Kagame’s call is also pragmatic as 85 percent of Rwandans are Hutu and there is a long history of people voting in ethnic blocs.

The designations "Hutu" and "Tutsi" have been removed from national identity cards and all but removed from open conversation. In the capital, Kigali, people lean in close and whisper when talking about tribe. One Western diplomat calls ethnicity, “the elephant in the room.”

“Long-term stability depends on reconciliation but at the moment there are no Hutus in positions of power,” the diplomat continued.

“Rwandans have split very, very deeply and it is crucial that we reconcile,” said Irenee Bugingo, a researcher at the Institute of Research and Dialogue for Peace in Kigali.

“There is a decision by our leaders not to base politics on ethnicity, but that ethnicity itself is a fact. Everyone knows what he is, or what she suffered, everyone lost, everyone bears a burden,” said
Bugingo.

Much hope is invested in the next generation of Rwandans who do not have memories of the genocide and are growing up in mixed schools, playing football in mixed teams, hanging out with mixed friends.

That generation of ethnically-neutered Rwandans is still young and largely limited to the capital with its electricity, internet and upwardly mobile professionals — a place where Kagame’s argument that economic growth will render ethnicity irrelevant rings true.

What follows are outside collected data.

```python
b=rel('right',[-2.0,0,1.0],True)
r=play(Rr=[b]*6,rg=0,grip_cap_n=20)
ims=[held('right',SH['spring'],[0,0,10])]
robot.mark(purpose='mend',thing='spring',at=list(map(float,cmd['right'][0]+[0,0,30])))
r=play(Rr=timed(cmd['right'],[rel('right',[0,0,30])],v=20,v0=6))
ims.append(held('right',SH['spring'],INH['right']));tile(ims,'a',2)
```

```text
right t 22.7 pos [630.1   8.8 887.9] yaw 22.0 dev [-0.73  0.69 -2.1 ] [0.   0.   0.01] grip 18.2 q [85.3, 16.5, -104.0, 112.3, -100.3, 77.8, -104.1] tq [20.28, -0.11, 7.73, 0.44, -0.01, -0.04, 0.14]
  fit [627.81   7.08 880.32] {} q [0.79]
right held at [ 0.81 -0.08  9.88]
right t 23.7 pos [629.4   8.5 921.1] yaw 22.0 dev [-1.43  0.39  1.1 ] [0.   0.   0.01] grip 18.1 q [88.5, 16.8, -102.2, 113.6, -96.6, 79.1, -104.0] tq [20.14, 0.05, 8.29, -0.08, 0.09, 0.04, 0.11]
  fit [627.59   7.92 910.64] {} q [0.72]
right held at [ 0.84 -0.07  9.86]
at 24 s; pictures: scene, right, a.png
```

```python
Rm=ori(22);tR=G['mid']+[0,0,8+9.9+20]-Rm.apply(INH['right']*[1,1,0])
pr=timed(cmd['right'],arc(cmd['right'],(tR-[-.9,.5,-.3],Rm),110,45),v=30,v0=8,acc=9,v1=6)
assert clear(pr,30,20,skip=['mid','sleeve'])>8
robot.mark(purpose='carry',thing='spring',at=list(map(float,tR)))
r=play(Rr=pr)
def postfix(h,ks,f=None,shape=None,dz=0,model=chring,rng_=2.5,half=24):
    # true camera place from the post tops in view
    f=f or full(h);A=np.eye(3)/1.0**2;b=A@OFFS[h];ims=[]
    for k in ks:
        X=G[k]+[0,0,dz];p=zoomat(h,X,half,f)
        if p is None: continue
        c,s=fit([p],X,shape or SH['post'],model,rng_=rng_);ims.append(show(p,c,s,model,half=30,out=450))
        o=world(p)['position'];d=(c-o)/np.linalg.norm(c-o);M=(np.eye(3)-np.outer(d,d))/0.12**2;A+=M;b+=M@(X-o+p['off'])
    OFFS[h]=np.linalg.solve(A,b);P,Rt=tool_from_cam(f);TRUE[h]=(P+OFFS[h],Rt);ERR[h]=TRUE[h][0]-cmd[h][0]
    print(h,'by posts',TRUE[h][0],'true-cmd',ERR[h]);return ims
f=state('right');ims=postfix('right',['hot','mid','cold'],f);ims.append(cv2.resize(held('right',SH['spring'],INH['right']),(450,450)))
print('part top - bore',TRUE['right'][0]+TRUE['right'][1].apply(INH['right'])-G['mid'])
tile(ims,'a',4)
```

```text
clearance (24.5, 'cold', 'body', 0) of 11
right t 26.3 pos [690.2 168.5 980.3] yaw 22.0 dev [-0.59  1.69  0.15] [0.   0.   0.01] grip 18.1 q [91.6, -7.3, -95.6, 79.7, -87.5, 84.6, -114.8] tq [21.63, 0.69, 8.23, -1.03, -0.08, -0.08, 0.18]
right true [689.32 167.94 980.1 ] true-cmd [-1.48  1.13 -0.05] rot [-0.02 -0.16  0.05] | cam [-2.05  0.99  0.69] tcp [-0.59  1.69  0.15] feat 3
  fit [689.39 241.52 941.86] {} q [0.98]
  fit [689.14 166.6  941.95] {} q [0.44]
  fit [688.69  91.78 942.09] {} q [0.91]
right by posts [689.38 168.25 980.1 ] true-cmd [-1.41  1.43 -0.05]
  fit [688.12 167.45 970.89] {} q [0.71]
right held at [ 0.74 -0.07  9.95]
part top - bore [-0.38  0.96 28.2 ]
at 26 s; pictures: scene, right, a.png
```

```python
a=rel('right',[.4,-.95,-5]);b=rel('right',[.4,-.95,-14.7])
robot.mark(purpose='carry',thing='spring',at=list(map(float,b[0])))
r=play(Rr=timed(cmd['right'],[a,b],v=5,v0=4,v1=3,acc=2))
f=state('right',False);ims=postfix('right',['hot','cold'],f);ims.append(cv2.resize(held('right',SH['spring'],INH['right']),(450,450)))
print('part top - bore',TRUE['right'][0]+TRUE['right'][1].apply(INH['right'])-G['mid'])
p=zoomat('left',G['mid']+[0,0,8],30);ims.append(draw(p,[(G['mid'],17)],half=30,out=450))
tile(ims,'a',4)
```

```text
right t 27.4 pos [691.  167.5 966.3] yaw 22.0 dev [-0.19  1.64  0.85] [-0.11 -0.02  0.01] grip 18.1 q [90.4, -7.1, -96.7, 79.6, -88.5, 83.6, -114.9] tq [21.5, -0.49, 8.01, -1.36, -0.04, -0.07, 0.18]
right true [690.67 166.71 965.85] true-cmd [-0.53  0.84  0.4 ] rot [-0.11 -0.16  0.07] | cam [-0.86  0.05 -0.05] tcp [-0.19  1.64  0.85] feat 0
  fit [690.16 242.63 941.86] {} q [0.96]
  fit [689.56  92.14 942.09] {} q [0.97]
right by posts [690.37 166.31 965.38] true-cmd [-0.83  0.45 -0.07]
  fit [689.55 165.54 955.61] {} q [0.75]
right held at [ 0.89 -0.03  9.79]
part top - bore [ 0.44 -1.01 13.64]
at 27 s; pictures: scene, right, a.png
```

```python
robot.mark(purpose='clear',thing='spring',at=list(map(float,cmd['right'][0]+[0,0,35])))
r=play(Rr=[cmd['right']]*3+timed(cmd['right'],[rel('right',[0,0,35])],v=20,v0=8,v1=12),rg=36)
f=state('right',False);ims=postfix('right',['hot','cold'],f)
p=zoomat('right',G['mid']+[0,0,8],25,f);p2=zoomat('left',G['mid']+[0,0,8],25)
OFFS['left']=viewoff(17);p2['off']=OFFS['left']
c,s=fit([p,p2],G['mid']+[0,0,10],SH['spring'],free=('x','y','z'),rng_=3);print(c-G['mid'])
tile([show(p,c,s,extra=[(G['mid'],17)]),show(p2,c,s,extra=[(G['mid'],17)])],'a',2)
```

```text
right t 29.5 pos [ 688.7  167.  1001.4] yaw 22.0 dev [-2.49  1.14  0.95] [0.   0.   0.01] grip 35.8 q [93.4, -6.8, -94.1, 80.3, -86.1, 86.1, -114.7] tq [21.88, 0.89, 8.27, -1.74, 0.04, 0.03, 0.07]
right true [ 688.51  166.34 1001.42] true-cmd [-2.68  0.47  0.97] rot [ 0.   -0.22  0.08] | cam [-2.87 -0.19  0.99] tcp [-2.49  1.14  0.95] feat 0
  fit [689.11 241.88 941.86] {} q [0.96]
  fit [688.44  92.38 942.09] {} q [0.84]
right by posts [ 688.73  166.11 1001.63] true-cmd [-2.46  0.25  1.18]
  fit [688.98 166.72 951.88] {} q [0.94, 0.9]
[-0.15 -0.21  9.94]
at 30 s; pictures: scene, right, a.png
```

In rural areas, though, most still live in abject poverty, farming small inherited family plots for subsistence amounts of maize or rice. A tiny proportion of the rural poor have access to electricity and they know the fiber-optic cables being laid in three-foot-deep trenches that run past their mud-walled huts are not for them.

But in one such village Claire Uwamariya, a 28-year-old mother of three said she supported Kagame because he ensured the one thing that mattered above all others.

“Peace and security is the most important thing to me," she said. "With that you can sleep at night without fear even if you have little to eat.”